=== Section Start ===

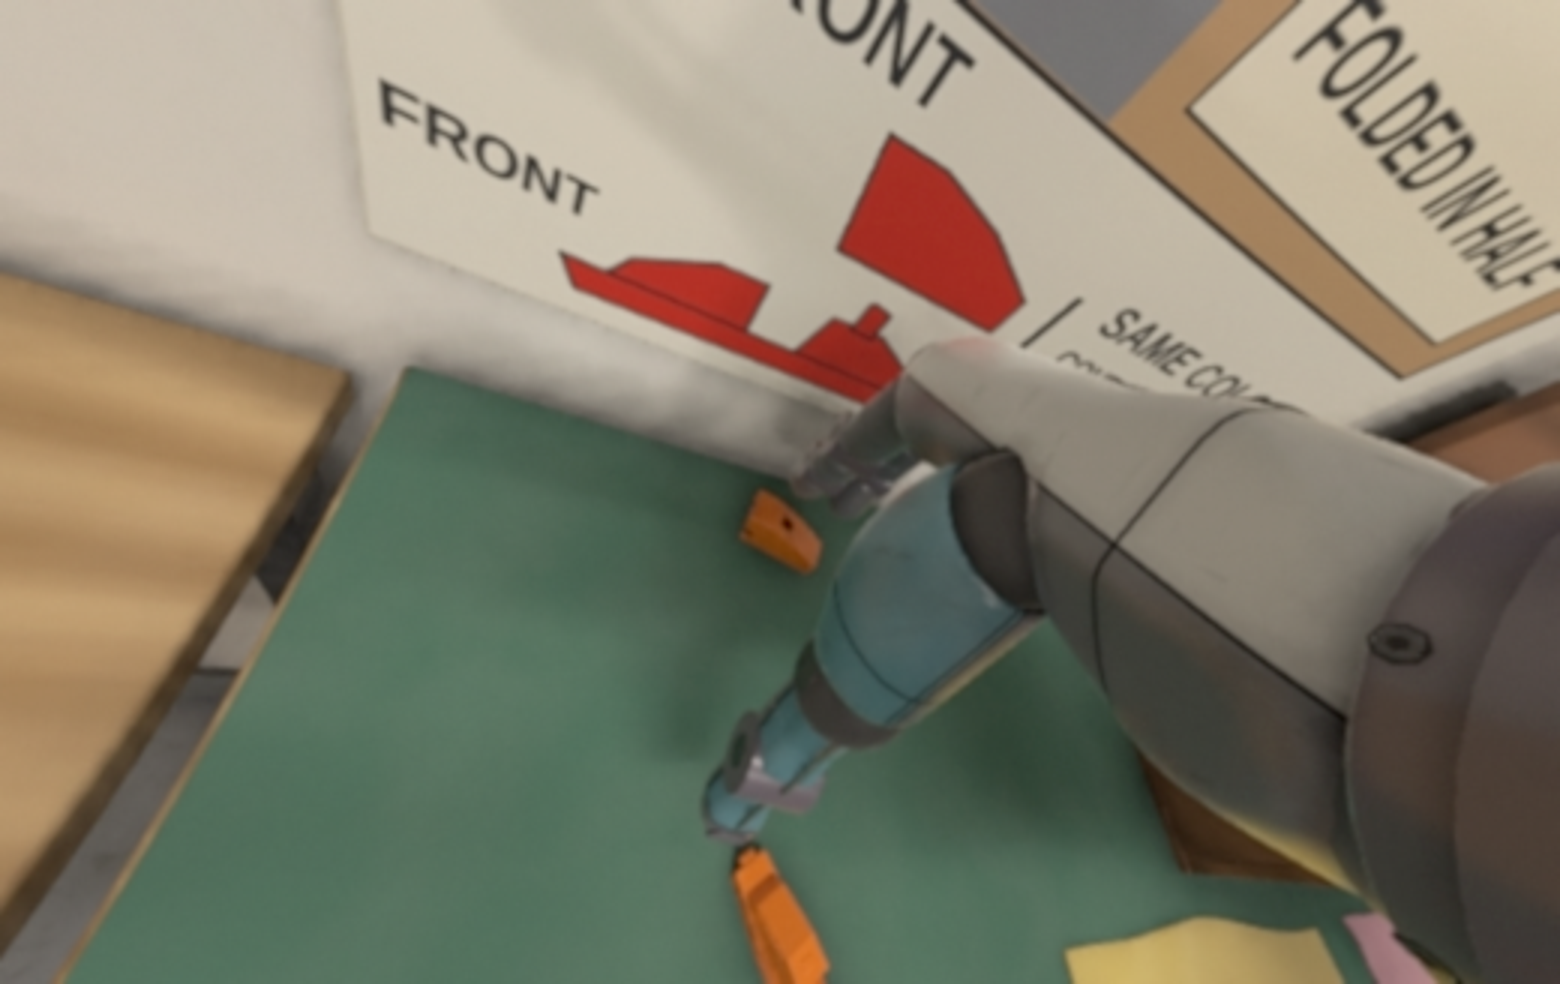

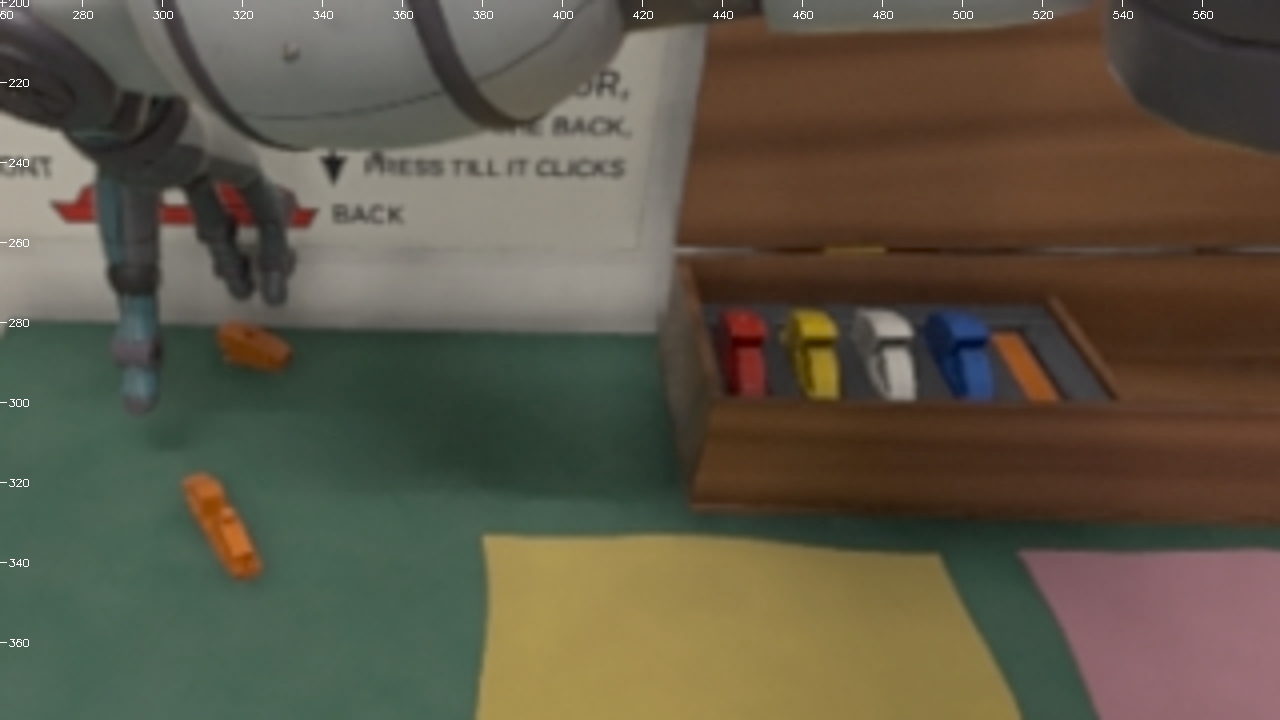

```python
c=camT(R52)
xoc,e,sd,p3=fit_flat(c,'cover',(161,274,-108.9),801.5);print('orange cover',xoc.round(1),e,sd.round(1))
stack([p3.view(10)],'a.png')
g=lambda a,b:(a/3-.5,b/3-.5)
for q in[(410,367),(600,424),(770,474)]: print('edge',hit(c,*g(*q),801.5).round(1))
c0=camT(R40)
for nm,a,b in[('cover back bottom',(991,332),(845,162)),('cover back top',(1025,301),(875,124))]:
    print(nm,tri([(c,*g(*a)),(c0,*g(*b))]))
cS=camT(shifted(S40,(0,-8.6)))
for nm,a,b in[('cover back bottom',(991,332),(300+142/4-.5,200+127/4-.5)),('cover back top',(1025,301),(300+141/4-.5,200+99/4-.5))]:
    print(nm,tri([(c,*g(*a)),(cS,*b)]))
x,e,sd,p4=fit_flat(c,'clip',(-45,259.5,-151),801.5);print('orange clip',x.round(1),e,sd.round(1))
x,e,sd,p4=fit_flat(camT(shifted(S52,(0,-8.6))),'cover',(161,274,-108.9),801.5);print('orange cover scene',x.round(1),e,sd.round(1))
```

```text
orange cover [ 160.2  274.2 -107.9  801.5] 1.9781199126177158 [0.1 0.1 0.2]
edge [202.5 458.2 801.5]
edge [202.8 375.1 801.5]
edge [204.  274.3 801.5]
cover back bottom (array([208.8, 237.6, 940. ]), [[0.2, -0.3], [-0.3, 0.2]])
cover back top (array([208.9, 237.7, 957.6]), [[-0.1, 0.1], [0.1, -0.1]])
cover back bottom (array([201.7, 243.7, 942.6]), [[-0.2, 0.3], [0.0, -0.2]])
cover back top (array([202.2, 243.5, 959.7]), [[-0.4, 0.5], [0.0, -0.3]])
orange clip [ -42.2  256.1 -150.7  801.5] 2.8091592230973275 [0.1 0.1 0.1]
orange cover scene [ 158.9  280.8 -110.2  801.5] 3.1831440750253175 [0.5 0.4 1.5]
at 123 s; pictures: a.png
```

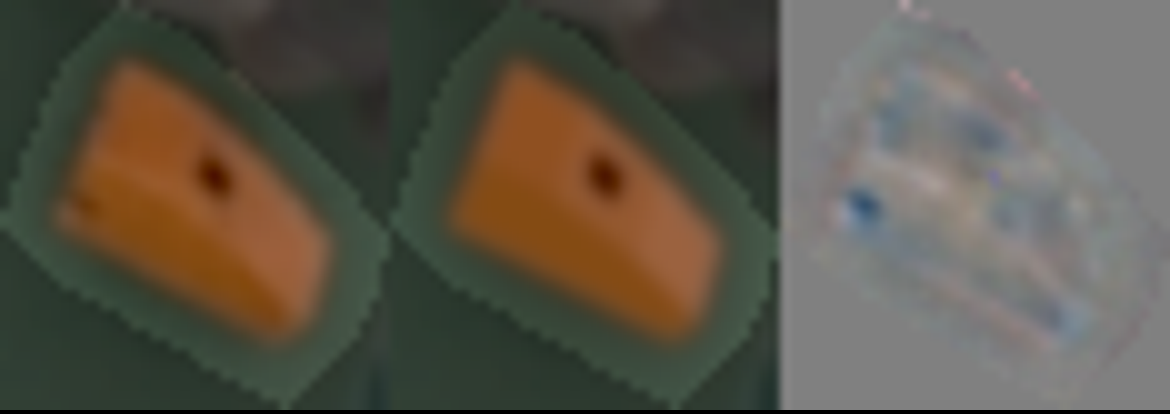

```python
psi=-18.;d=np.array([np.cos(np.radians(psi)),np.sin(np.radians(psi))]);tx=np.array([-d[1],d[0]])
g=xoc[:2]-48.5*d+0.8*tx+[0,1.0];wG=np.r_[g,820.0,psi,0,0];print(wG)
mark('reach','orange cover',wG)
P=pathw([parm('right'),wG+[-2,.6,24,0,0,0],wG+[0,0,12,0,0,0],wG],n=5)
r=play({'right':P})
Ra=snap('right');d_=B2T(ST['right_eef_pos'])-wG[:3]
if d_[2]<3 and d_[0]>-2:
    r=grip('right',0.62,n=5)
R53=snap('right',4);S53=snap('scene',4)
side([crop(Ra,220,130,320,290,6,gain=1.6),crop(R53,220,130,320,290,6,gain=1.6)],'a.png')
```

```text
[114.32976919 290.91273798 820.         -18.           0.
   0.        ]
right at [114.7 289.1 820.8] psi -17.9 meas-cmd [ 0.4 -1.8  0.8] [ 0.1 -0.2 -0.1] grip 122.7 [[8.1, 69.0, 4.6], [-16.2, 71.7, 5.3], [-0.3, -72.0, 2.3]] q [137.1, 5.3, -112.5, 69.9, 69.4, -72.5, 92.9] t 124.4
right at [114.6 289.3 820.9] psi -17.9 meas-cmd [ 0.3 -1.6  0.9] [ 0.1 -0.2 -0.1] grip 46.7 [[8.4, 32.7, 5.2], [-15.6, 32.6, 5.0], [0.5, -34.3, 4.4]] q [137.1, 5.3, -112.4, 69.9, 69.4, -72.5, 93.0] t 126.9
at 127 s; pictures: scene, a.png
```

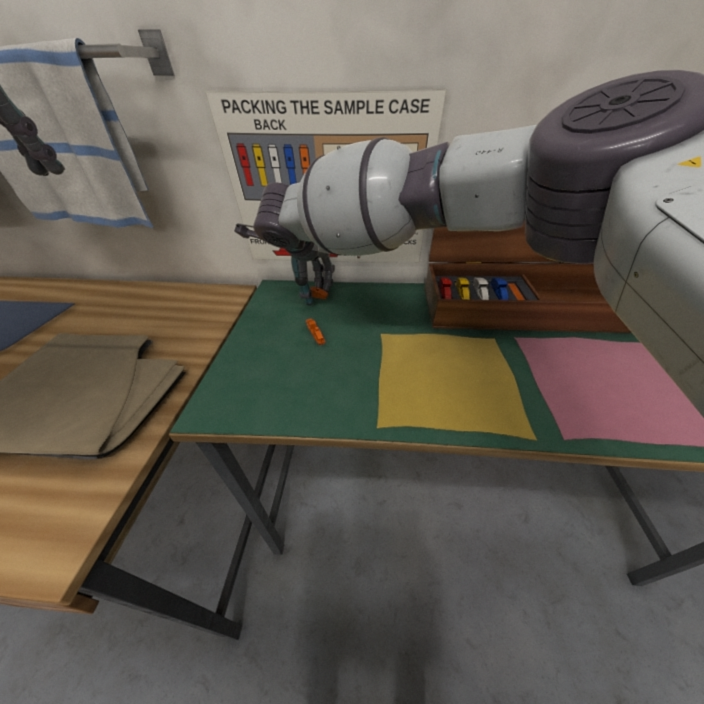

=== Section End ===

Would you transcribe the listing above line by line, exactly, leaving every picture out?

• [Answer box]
```python
c=camT(R52)
xoc,e,sd,p3=fit_flat(c,'cover',(161,274,-108.9),801.5);print('orange cover',xoc.round(1),e,sd.round(1))
stack([p3.view(10)],'a.png')
g=lambda a,b:(a/3-.5,b/3-.5)
for q in[(410,367),(600,424),(770,474)]: print('edge',hit(c,*g(*q),801.5).round(1))
c0=camT(R40)
for nm,a,b in[('cover back bottom',(991,332),(845,162)),('cover back top',(1025,301),(875,124))]:
    print(nm,tri([(c,*g(*a)),(c0,*g(*b))]))
cS=camT(shifted(S40,(0,-8.6)))
for nm,a,b in[('cover back bottom',(991,332),(300+142/4-.5,200+127/4-.5)),('cover back top',(1025,301),(300+141/4-.5,200+99/4-.5))]:
    print(nm,tri([(c,*g(*a)),(cS,*b)]))
x,e,sd,p4=fit_flat(c,'clip',(-45,259.5,-151),801.5);print('orange clip',x.round(1),e,sd.round(1))
x,e,sd,p4=fit_flat(camT(shifted(S52,(0,-8.6))),'cover',(161,274,-108.9),801.5);print('orange cover scene',x.round(1),e,sd.round(1))
```

```text
orange cover [ 160.2  274.2 -107.9  801.5] 1.9781199126177158 [0.1 0.1 0.2]
edge [202.5 458.2 801.5]
edge [202.8 375.1 801.5]
edge [204.  274.3 801.5]
cover back bottom (array([208.8, 237.6, 940. ]), [[0.2, -0.3], [-0.3, 0.2]])
cover back top (array([208.9, 237.7, 957.6]), [[-0.1, 0.1], [0.1, -0.1]])
cover back bottom (array([201.7, 243.7, 942.6]), [[-0.2, 0.3], [0.0, -0.2]])
cover back top (array([202.2, 243.5, 959.7]), [[-0.4, 0.5], [0.0, -0.3]])
orange clip [ -42.2  256.1 -150.7  801.5] 2.8091592230973275 [0.1 0.1 0.1]
orange cover scene [ 158.9  280.8 -110.2  801.5] 3.1831440750253175 [0.5 0.4 1.5]
at 123 s; pictures: a.png
```


```python
psi=-18.;d=np.array([np.cos(np.radians(psi)),np.sin(np.radians(psi))]);tx=np.array([-d[1],d[0]])
g=xoc[:2]-48.5*d+0.8*tx+[0,1.0];wG=np.r_[g,820.0,psi,0,0];print(wG)
mark('reach','orange cover',wG)
P=pathw([parm('right'),wG+[-2,.6,24,0,0,0],wG+[0,0,12,0,0,0],wG],n=5)
r=play({'right':P})
Ra=snap('right');d_=B2T(ST['right_eef_pos'])-wG[:3]
if d_[2]<3 and d_[0]>-2:
    r=grip('right',0.62,n=5)
R53=snap('right',4);S53=snap('scene',4)
side([crop(Ra,220,130,320,290,6,gain=1.6),crop(R53,220,130,320,290,6,gain=1.6)],'a.png')
```

```text
[114.32976919 290.91273798 820.         -18.           0.
   0.        ]
right at [114.7 289.1 820.8] psi -17.9 meas-cmd [ 0.4 -1.8  0.8] [ 0.1 -0.2 -0.1] grip 122.7 [[8.1, 69.0, 4.6], [-16.2, 71.7, 5.3], [-0.3, -72.0, 2.3]] q [137.1, 5.3, -112.5, 69.9, 69.4, -72.5, 92.9] t 124.4
right at [114.6 289.3 820.9] psi -17.9 meas-cmd [ 0.3 -1.6  0.9] [ 0.1 -0.2 -0.1] grip 46.7 [[8.4, 32.7, 5.2], [-15.6, 32.6, 5.0], [0.5, -34.3, 4.4]] q [137.1, 5.3, -112.4, 69.9, 69.4, -72.5, 93.0] t 126.9
at 127 s; pictures: scene, a.png
```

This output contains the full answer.